Women who got up to go to the toilet once or less on the last night were also more than twice as likely to experience a late stillbirth as women who got up more frequently.

And those women who regularly slept during the day in the previous month were also more likely to experience a late stillbirth as those who did not.

No relation was found between snoring or daytime sleepiness and risk of late stillbirth, but sleeping for longer than average at night slightly increased the risk.

The findings held true even when factors such as age, smoking status, body mass index and social deprivation were taken into account.

Previous studies have found that a woman’s position in late pregnancy, either when resting or giving birth, can have an impact on cardiac output and delivery of oxygen to the foetus.

The womb seems to exert greater pressure on blood vessels when the mother lies on her back or her right compared with on her left, thereby decreasing blood flow.

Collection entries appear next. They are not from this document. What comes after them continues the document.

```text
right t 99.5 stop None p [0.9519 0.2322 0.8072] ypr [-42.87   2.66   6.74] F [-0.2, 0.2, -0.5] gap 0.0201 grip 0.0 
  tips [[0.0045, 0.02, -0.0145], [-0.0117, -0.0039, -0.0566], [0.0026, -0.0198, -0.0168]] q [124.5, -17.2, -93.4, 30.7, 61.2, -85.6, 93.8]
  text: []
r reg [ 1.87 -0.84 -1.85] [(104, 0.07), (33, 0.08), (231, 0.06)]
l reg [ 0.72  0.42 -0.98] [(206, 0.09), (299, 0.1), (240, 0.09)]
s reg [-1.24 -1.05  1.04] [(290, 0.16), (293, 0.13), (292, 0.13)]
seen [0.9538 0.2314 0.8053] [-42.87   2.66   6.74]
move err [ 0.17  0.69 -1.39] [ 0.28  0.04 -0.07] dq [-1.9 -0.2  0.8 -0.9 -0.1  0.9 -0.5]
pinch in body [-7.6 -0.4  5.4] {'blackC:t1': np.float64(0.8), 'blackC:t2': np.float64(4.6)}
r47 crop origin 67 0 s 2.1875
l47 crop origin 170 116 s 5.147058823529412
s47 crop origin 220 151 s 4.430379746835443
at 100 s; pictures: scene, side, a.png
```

Writing online in the British Medical Journal, the experts, who included professors, researchers and lecturers from the University of Auckland, called for further studies to test the findings.

They said: “If our findings are confirmed, promoting optimal sleep position in late pregnancy may have the potential to reduce the incidence of late stillbirth.”

In an accompanying editorial, Lucy Chappell, from King’s College London, said that, given the UK has one of the highest rates of stillbirth in the developed world, “any simple intervention that reduces the risk of stillbirth would be extremely welcome”.

However, she said the research needed to be interpreted with extreme caution and there may be several reasons for the findings.